Generating a good hypothesis can be difficult:
- You need to be specific, but not so specific that you miss what you want to look for.
- You need to make sure you can disprove your hypothesis.
- You need to constrain your hypothesis to a manageable timeline.
Thankfully, you can ask ChatGPT for help when creating your threat hunt’s hypothesis, and it will even outline steps for you to follow to test it.
Number 8: Use ChatGPT to Document your Threat Hunt
A successful threat hunt lives and dies by the documentation you keep. If you did not document it, it did not happen, and you have no chance of repeating it.

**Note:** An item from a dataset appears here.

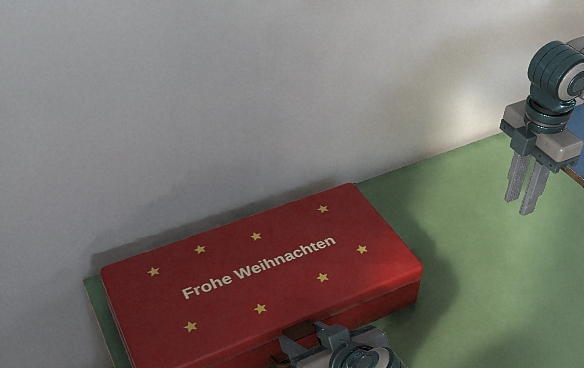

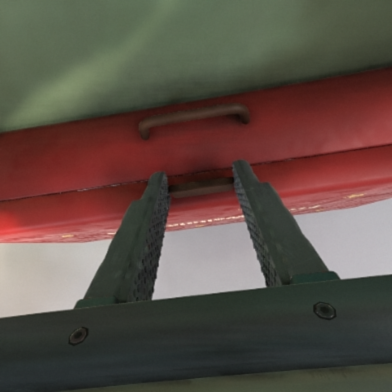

Good documentation requires thought, planning, and purpose. It is easily overlooked by novice threat hunters, who often focus too much on the action rather than the methodology. Thankfully, ChatGPT can help with this.
Before you begin a threat hunt, ask ChatGPT to write the documentation. Here ChatGPT provides a sample template we can follow to ensure we have good documentation.

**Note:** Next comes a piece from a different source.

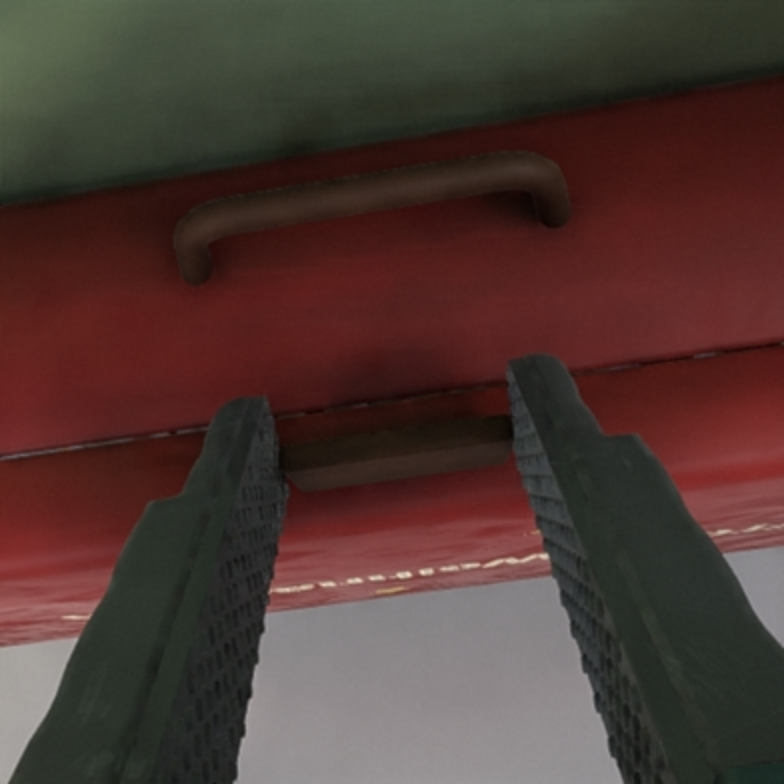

All we need to do now is fill out this template at each stage of our threat hunt. Then we should end up with accurate documentation that will allow us to record results and repeat (or automate) this threat hunt in the future.

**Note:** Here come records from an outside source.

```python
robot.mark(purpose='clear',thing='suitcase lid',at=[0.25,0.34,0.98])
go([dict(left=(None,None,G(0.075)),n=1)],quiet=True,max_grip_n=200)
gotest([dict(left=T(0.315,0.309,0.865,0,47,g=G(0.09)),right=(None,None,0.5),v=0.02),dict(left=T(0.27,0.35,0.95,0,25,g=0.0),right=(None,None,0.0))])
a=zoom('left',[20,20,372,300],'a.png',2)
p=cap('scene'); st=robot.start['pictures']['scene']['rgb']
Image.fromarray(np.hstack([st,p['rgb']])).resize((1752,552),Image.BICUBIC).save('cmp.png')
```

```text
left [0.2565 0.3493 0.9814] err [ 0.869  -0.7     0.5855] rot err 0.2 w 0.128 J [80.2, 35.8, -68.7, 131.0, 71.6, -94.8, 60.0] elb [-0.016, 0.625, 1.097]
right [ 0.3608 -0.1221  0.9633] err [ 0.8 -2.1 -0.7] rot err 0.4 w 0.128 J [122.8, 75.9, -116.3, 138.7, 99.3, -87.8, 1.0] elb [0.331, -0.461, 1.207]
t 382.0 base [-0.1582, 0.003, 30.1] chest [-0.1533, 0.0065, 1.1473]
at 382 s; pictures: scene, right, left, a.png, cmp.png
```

Number 9: Use ChatGPT to Learn about Threat Hunting
Threat hunting is a vast topic that can take time to master. With any topic, the best way to learn about it is by following the guidance of an expert through a course while gaining practical, hands-on experience.
Finding a course on threat hunting, and gaining practical experience, can take time and effort. This means many of us have to learn on the job by ourselves using online resources. This approach to learning can be inefficient and difficult to track due to its unstructured nature. However, this is where ChatGPT can help.
You can ask ChatGPT to create a course outline on threat hunting. This can cover the fundamentals or a niche topic, like threat hunting for Cobalt Strike. ChatGPT will provide you with an outline to follow, which you can use to structure your learning.
Now you just need to gather learning resources and you organize them based on this outline. You can even ask ChatGPT to do this for you.
Now you have no excuse to become a threat hunting master.
Number 10: Use ChatGPT to Reveal the Secrets of Automating Threat Hunts
Automation is king. Our goal as threat hunters is to automate any threat hunt. We want to reach a level where our threat hunts are instantly repeatable with minimum effort.
This can be difficult to reach as we need to learn how to harness and apply the power of automation to our specific use cases. A good starting point is to use ChatGPT to give us an initial idea about how we can automate a certain threat hunt. This can help shape the threat hunt we perform so that, later on, it is easier for us to automate.
ChatGPT gives us ideas about automating threat hunting for Cobalt Strike, the notorious command and control (C2) framework. We can zero in on any of these ideas and ask ChatGPT to provide more specific details. From here, we can begin to plan our threat hunt with our larger goal of eventually automating in mind.
Summary
The power of AI is incredible. It can perform complex actions at machine speed and query the entire Internet for answers within seconds. This power makes many people worry that AI will replace us as feeble humans. However, they forget about human ingenuity, they forget that humans have been building tools to use as leverage for thousands of years, and they, ultimately, forget that AI is just a tool.
This article looked at ten ways to use AI as a tool to help us as threat hunters:
- Deobfuscating Malicious PowerShell
- Discovering a threat actor’s TTPs
- Crafting threat hunting queries
- Decoding malicious command lines
- Exploring what threat actors are likely to target your organization
- Investigating malware trends
- Developing a threat hunting hypothesis
- Creating documentation to follow for a threat hunt
- Learning about threat hunting
- Unlocking the secrets of automating a threat hunt
With the AI takeover in full force, you should look at more ways you can leverage AI tools to augment your workflow and make you more efficient. Happy hunting friend!